High Court: Anonymous Tip Enough to Make Stop

April 24, 2014
Justices ruled police can make a stop based on an anonymous tip a driver was forced off the road.

In a case from Northern California, a divided U.S. Supreme Court ruled Tuesday that police can pull a driver over based on an anonymous tip that he had forced another motorist off the road -- evidence, the court said, that he might be drunk and dangerous.

The 5-4 ruling upheld the convictions of two brothers from Mendocino County whose pickup truck was stopped by the California Highway Patrol on state Highway 1 in August 2008 after another driver called 911 to report that the pickup had just run her off the road.
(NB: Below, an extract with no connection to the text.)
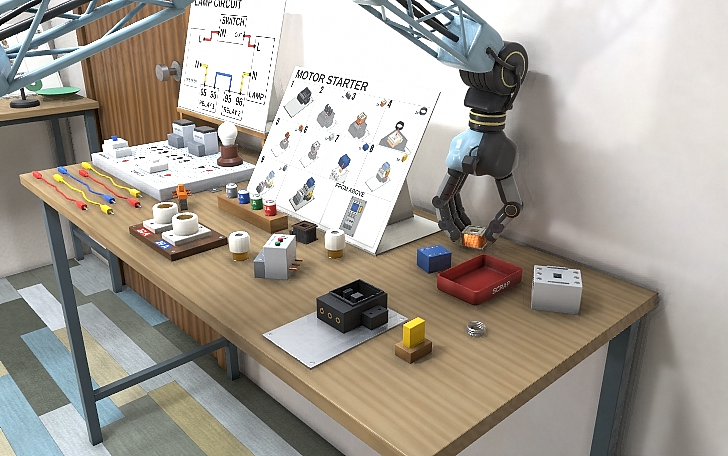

After following the truck for five minutes, an officer pulled the driver over, smelled marijuana, and found 30 pounds of the drug in the truck bed, the court said. The driver, Lorenzo Prado Navarette, and his brother and passenger, Jose, pleaded guilty to transporting marijuana and were sentenced to 90 days in jail. They appealed, claiming the officer had no legal grounds for the stop.

California courts upheld the convictions, but the Supreme Court granted review to address two issues: whether an anonymous, uncorroborated 911 call is reliable enough to justify a vehicle stop, and whether being forced off the road is a sign that the other driver poses an ongoing danger, allowing police to stop the vehicle without any other evidence of wrongdoing.
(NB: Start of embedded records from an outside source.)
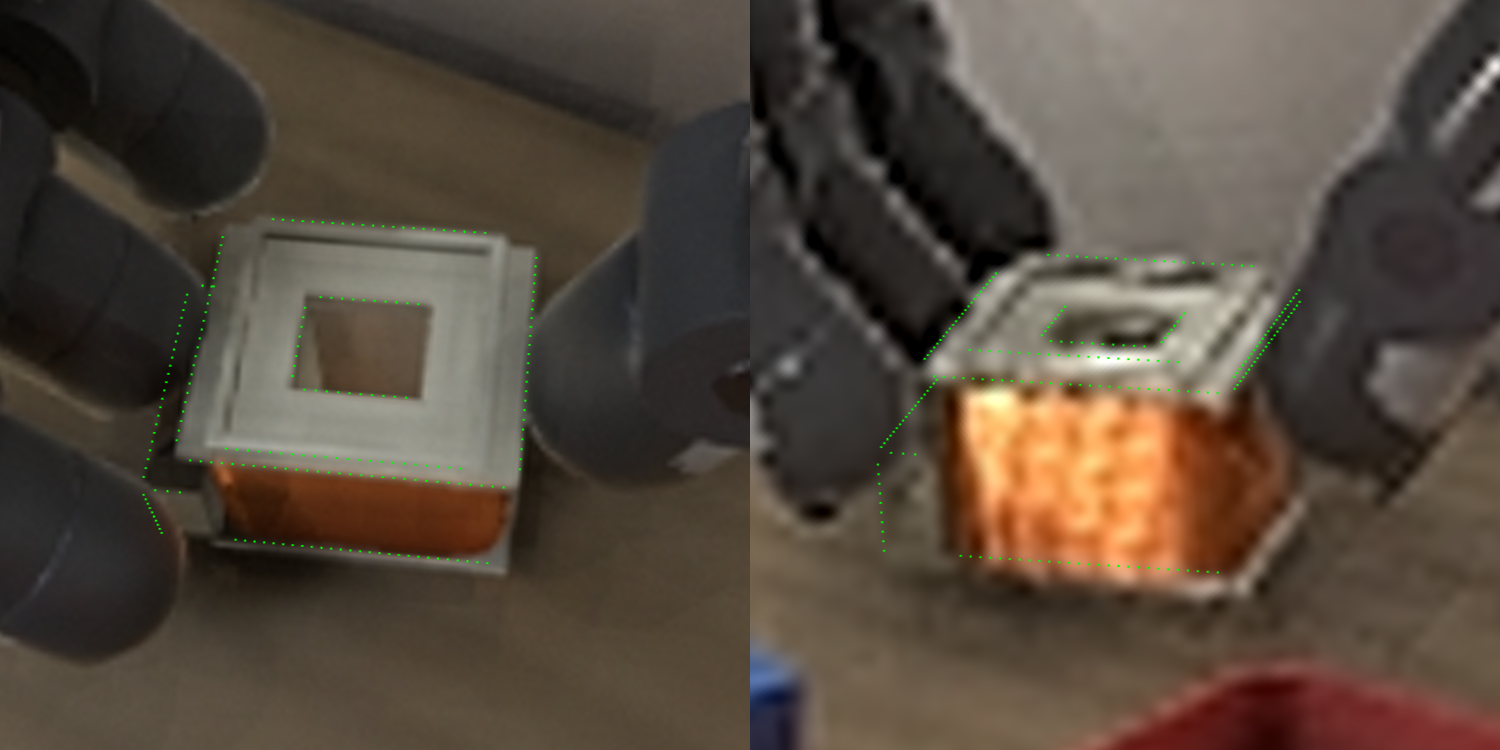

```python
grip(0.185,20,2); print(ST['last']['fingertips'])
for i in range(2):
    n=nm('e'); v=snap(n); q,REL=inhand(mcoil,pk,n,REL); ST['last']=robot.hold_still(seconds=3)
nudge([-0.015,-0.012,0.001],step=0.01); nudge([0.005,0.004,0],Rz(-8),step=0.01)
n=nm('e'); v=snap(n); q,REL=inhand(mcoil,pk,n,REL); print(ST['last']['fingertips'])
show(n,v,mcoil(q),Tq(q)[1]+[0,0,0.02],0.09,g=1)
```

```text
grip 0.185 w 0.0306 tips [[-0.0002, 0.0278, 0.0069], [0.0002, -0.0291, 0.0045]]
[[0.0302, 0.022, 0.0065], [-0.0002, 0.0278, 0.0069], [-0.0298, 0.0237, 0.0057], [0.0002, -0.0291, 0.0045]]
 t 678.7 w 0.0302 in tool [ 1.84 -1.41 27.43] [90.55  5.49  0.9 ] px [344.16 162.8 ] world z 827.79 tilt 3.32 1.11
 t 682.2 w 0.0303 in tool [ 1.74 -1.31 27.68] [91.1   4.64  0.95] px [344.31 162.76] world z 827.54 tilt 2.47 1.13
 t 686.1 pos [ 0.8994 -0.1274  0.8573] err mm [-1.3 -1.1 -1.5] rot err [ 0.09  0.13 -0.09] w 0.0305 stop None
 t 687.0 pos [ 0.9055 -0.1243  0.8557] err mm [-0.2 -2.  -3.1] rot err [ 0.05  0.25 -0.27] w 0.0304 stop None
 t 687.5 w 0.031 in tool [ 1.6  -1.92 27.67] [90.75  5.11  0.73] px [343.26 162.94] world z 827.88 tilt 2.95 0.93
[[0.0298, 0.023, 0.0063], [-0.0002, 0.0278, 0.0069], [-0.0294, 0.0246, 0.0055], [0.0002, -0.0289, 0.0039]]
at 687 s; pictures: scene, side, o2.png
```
The majority, led by Justice Clarence Thomas, answered yes to both questions.

The caller's description of the pickup and its license number, her use of the emergency calling system, and the CHP's ability to locate the suspect vehicle 18 minutes after the 911 call were all indications that the information was reliable, Thomas said.

Running another vehicle off the road, he said, "suggests lane-positioning problems, decreased vigilance, impaired judgment," all signs of drunken driving.

Dissenters, led by Justice Antonin Scalia, said anonymous accusations are inherently doubtful, and the caller in this case gave no indication that the other driver was drunk.

"The truck might have swerved to avoid an animal, a pothole, or a jaywalking pedestrian," Scalia said. Even if the driver was acting recklessly or intentionally, he said, intoxication was an "unlikely reason," and far too improbable to justify a vehicle stop.

"Drunken driving is a serious matter, but so is the loss of our freedom to come and go as we please without police interference," said Scalia, joined by the more liberal Justices Ruth Bader Ginsburg, Sonia Sotomayor and Elena Kagan. Thomas was joined by Chief Justice John Roberts and fellow conservatives Anthony Kennedy and Samuel Alito, along with the more liberal Justice Stephen Breyer.

The defendants' lawyer, Paul Kleven, said the ruling makes it easier for anonymous tipsters to "call in and sic police on people they don't like."

Nick Pacilio, spokesman for California Attorney General Kamala Harris, whose office argued the case for the prosecution, said, "We are pleased with the court's ruling, which supports the hard work of law enforcement."